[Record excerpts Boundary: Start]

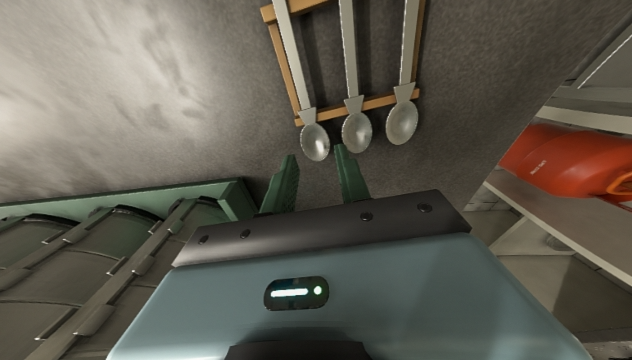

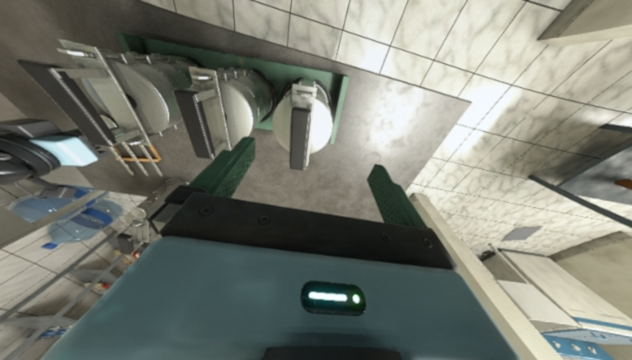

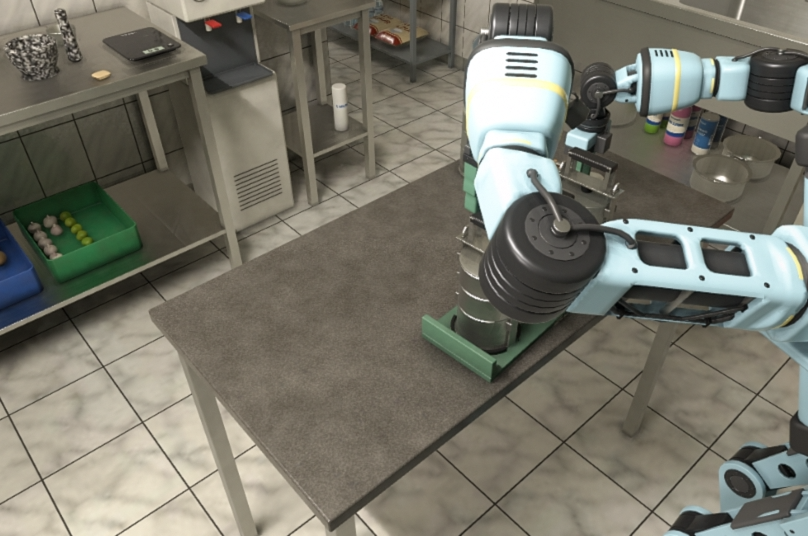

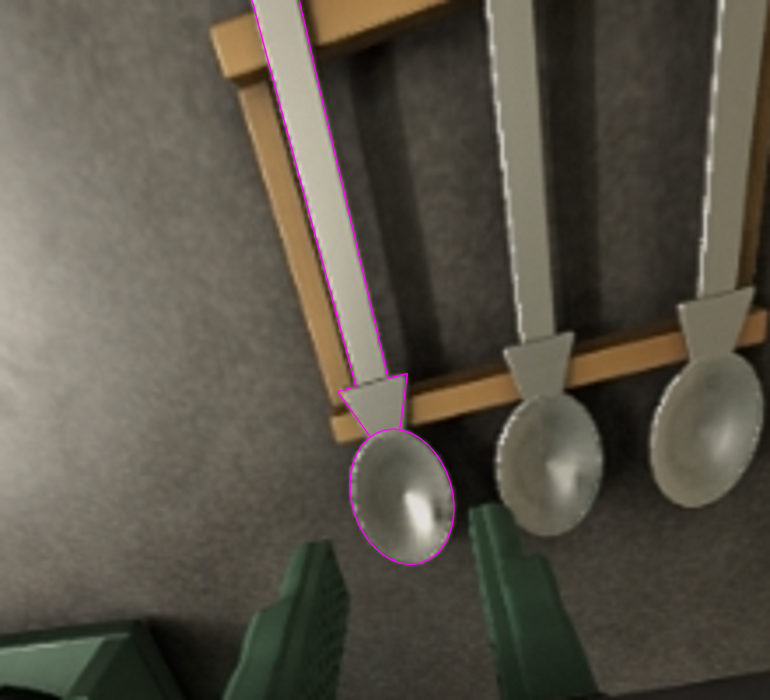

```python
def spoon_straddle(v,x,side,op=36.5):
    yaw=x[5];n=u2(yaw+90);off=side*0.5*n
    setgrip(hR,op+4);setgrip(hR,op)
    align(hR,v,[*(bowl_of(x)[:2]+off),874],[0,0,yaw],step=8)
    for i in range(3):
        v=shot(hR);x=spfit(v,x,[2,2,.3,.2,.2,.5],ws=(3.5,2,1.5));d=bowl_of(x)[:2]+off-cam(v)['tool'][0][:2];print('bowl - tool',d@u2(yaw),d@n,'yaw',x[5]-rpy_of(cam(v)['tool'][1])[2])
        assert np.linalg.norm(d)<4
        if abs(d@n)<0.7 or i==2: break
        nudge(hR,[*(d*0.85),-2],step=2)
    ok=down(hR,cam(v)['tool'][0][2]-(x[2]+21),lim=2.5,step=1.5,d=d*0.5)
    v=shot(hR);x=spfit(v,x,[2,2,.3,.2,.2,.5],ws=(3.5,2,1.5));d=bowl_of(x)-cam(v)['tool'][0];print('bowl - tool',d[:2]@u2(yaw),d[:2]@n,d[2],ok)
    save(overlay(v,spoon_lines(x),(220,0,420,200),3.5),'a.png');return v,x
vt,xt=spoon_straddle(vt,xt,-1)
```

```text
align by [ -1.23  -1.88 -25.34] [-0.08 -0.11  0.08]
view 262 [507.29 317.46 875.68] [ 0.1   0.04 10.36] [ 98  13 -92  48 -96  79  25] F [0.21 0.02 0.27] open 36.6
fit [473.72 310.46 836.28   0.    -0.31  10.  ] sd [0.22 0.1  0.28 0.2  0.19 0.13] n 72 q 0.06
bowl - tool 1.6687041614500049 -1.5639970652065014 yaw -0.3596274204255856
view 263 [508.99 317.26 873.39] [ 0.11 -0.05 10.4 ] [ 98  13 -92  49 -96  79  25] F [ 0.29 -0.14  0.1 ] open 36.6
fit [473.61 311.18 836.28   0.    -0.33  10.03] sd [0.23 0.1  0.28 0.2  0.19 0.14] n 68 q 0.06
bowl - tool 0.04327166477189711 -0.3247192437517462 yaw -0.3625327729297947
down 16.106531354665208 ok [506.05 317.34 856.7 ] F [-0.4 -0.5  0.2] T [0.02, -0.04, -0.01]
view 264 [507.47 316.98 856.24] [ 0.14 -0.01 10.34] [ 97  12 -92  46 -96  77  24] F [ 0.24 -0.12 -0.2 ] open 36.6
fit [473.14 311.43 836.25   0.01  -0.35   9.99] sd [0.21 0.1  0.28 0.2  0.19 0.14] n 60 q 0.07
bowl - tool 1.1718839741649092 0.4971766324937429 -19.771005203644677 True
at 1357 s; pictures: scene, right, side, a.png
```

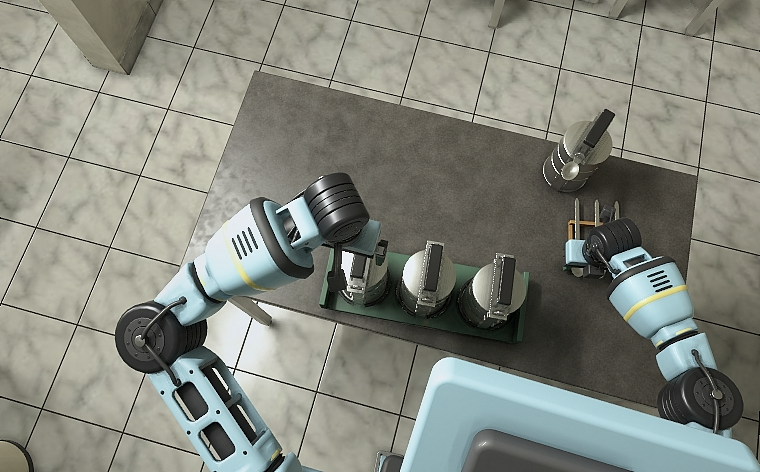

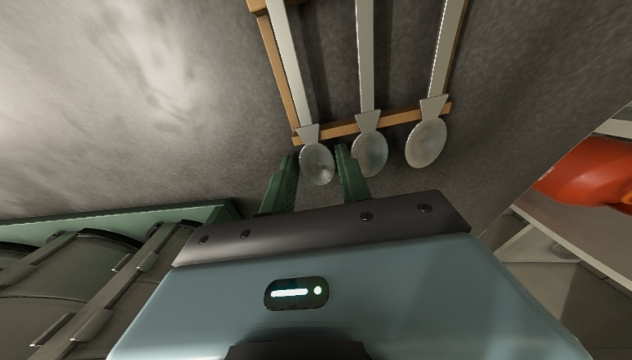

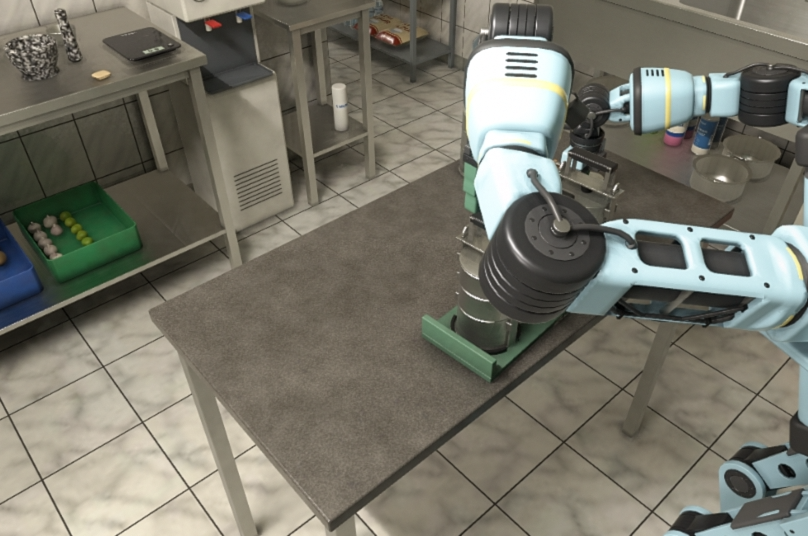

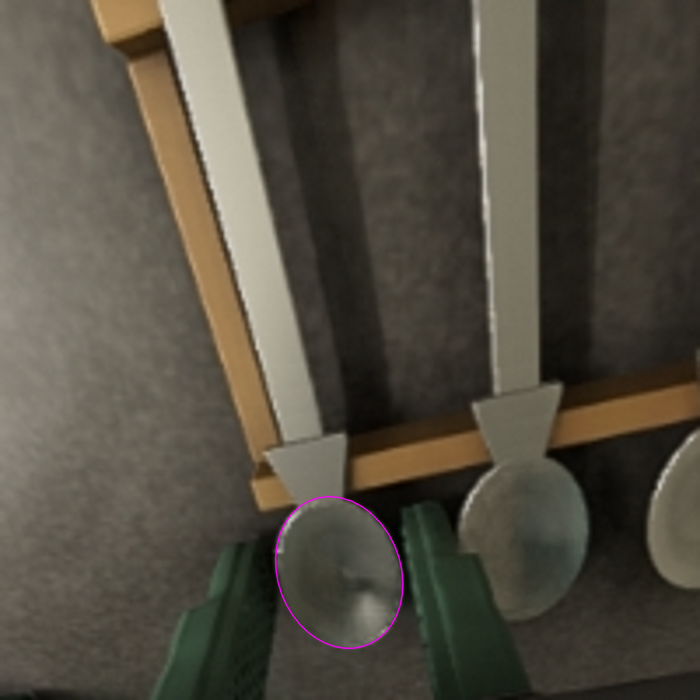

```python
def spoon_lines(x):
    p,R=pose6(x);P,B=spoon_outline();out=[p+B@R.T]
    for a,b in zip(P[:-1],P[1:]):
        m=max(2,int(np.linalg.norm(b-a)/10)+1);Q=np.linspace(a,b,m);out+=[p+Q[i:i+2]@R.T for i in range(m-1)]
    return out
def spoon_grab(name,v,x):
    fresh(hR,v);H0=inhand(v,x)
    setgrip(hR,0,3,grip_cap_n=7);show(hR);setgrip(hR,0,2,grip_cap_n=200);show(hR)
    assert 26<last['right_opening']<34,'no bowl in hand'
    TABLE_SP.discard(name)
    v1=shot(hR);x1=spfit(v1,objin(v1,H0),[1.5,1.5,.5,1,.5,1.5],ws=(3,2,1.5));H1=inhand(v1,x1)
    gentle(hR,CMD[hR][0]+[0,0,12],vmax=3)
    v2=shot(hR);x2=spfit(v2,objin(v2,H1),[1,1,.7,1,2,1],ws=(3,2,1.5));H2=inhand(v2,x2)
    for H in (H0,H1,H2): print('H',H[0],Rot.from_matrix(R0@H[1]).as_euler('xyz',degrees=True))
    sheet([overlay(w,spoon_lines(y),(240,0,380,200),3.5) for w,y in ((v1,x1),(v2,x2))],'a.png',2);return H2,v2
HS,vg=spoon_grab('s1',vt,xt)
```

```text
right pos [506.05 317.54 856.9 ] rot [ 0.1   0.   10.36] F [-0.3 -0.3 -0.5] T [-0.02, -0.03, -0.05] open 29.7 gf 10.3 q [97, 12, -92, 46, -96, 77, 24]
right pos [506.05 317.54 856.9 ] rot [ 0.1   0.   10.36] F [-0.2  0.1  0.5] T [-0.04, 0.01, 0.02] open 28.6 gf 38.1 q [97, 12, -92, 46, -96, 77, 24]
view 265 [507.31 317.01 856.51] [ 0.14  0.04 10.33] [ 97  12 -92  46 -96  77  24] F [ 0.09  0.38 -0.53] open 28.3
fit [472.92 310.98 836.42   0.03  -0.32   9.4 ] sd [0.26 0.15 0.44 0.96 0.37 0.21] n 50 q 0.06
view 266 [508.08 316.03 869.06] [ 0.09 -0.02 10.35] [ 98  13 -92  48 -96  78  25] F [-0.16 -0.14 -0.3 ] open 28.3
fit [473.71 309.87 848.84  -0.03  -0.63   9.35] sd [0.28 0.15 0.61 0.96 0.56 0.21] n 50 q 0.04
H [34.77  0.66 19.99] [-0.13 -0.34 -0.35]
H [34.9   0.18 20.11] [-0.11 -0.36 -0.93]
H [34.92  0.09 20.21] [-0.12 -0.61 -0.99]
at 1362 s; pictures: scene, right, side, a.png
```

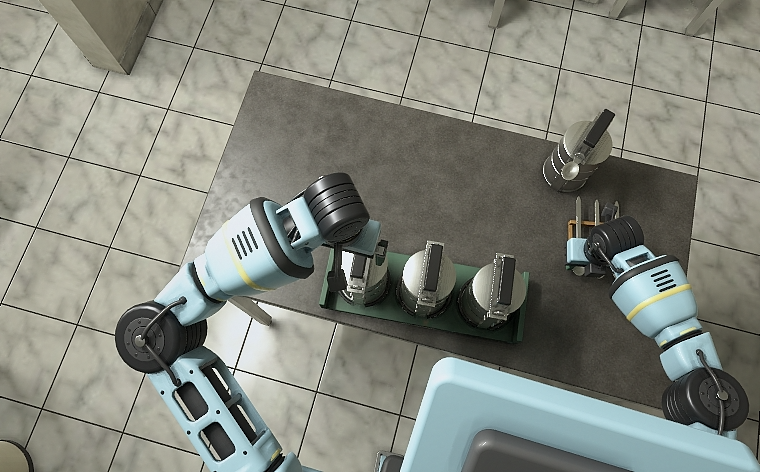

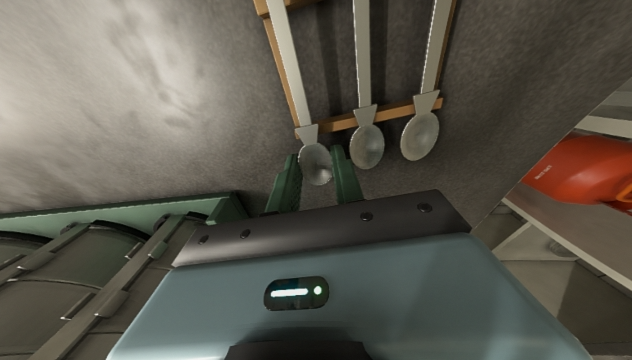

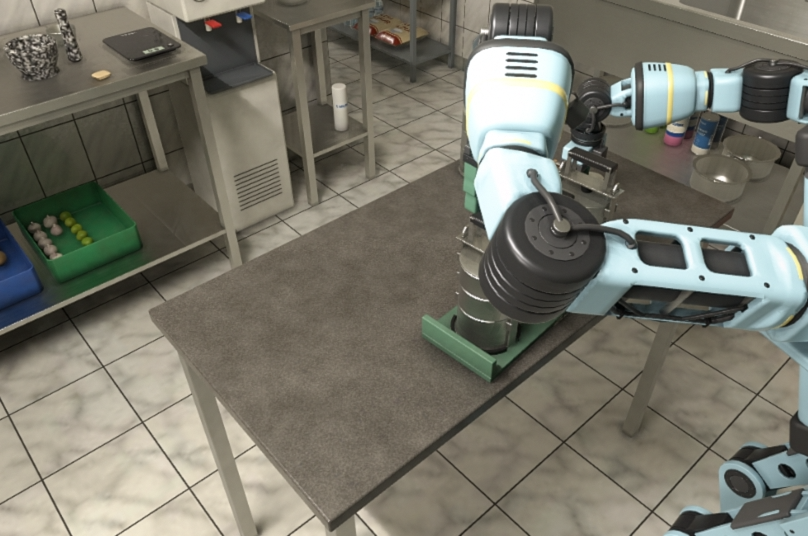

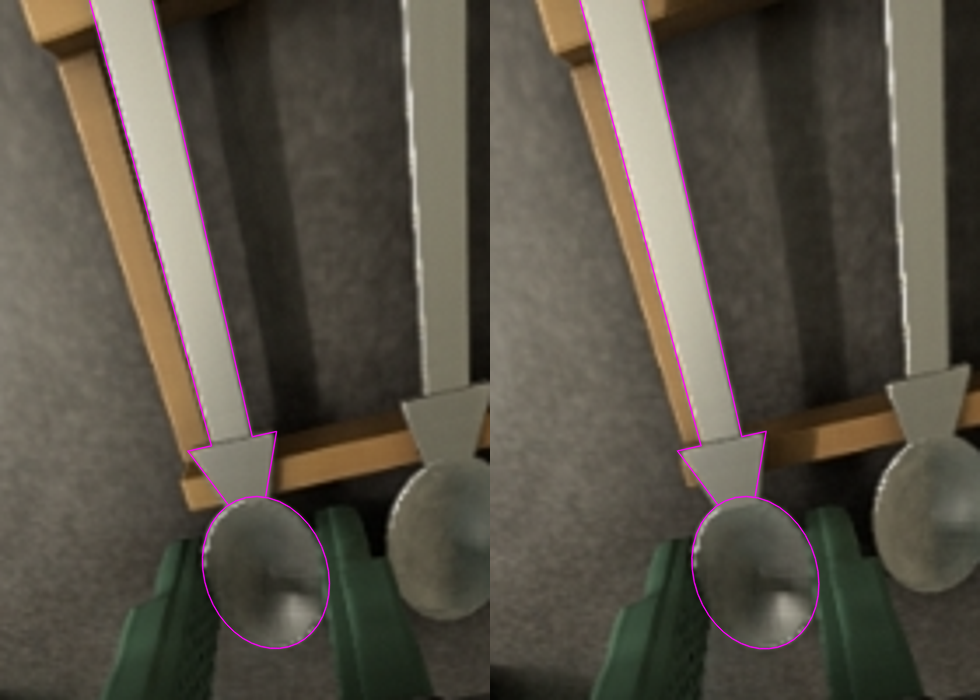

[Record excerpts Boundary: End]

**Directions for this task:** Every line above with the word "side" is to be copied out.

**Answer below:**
def spoon_straddle(v,x,side,op=36.5):
    yaw=x[5];n=u2(yaw+90);off=side*0.5*n
at 1357 s; pictures: scene, right, side, a.png
at 1362 s; pictures: scene, right, side, a.png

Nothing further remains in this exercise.